At the end of the 1930s, groups of Jewish refugees, driven from their homes, lived in muddy fields by the roadside, on a rusty barge on the Danube or in half-decayed factory buildings. These people were stranded in the “no man’s land”, the territory between national borders.
The book examines the emergence of a no-man’s land in Central Eastern Europe between the Anschluss of Austria in March 1938 and the beginning of the Second World War in September 1939. It provides a transnational account of the expulsion of people from Austria, Germany and Czechoslovakia, the policy of closed borders and its consequences.
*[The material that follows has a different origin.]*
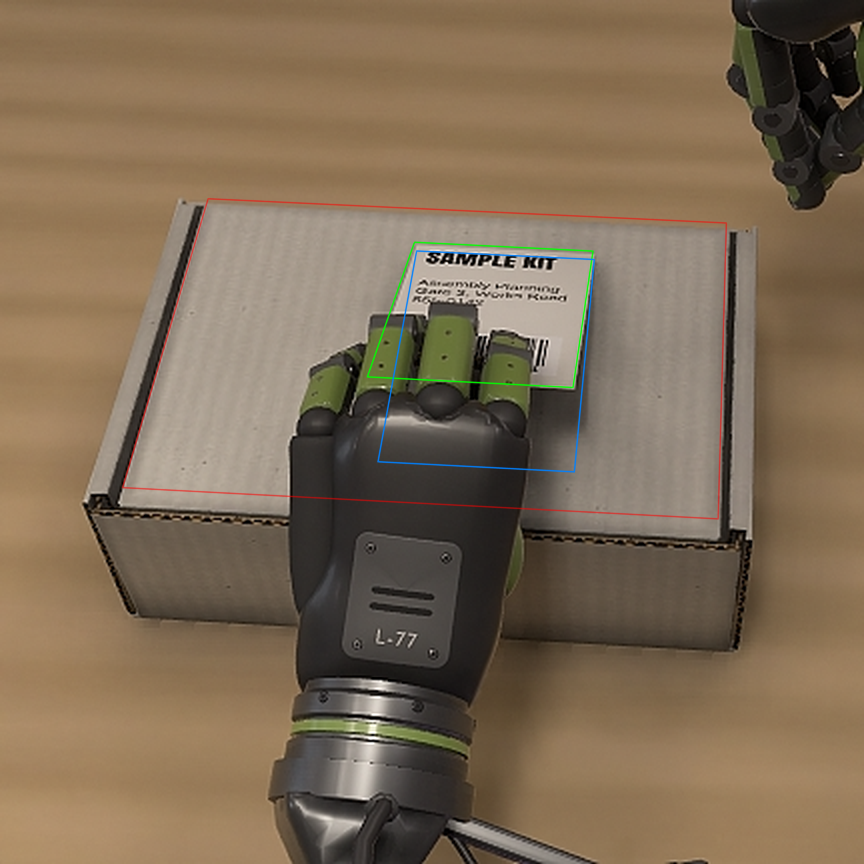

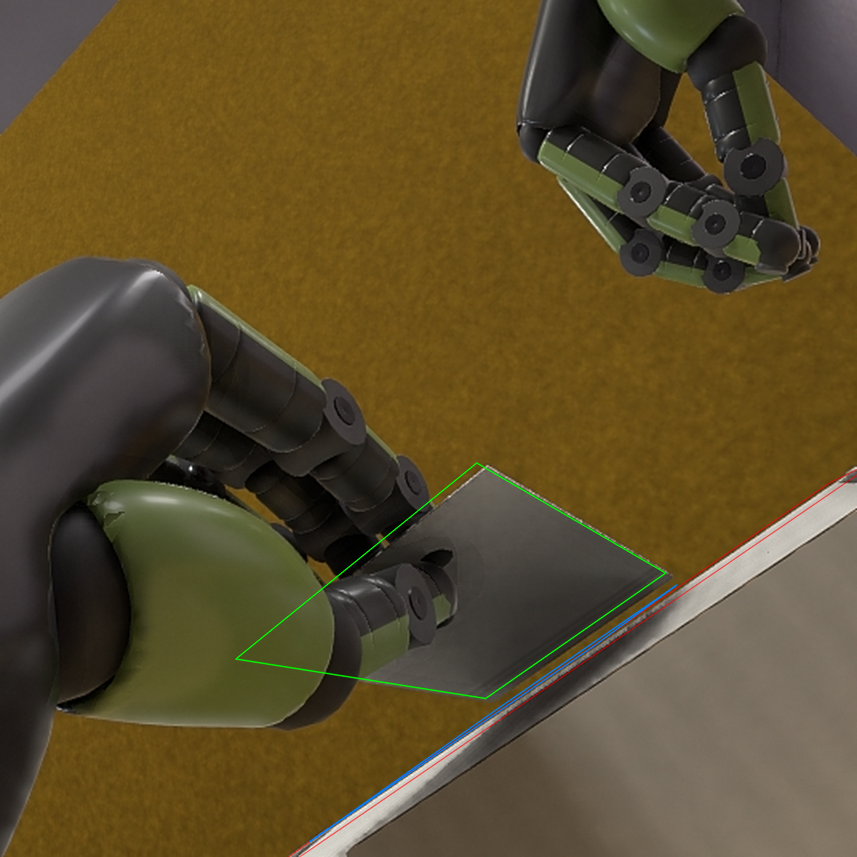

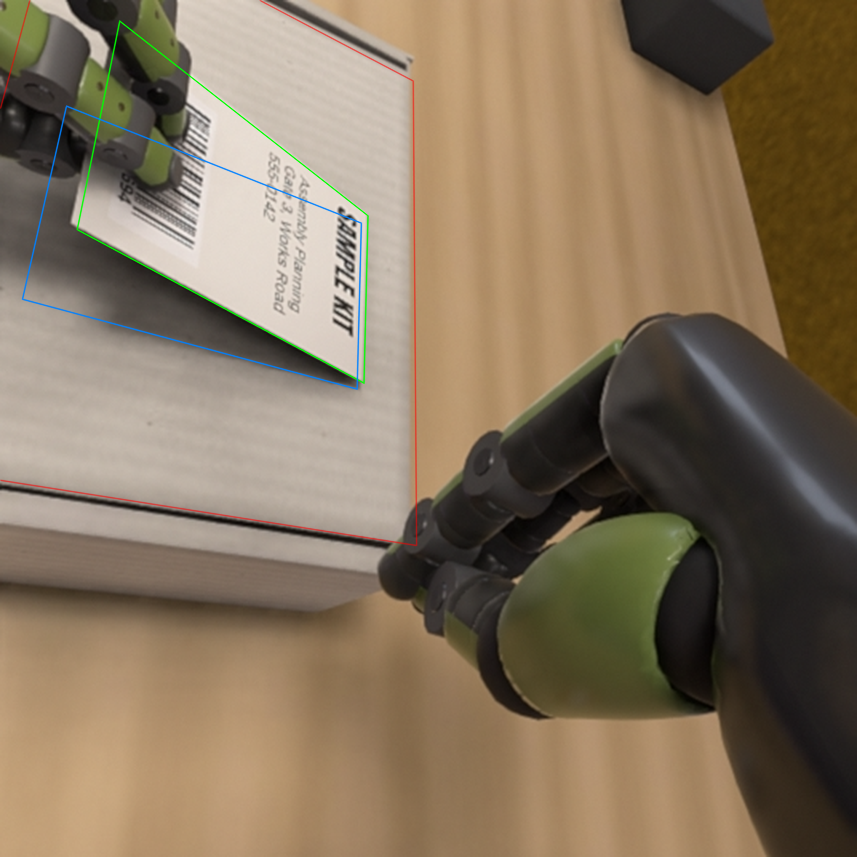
No Man’s Land is being explored simultaneously with the mass deprivation of citizenship in Poland and Czechoslovakia, which particularly affected Jewish refugees who wanted to return to their own country. The expulsions from the territories of these states and the revocation of passports were closely linked and resulted in forced residence in a stateless area.
The book not only describes the horrific wandering and hopeless waiting of the displaced in no-man’s land, but also analyses the role of the state and humanitarian organisations in their plight. From isolated testimonies, it reconstructs the refugees’ experiences and possibilities for independent action, as well as the meanings attributed to No Man’s Land by contemporaries and later scholars.
While for the displaced, the forced stay in a space outside the state represented a terrifying experience of exclusion from society, for many others the existence of places and people outside the state remained unimaginable and incomprehensible.
Michal Frankl, Občané země nikoho: Uprchlíci a pohyblivé hranice středovýchodní Evropy 1938-1939 (Praha: NLN, 2023), 296 p.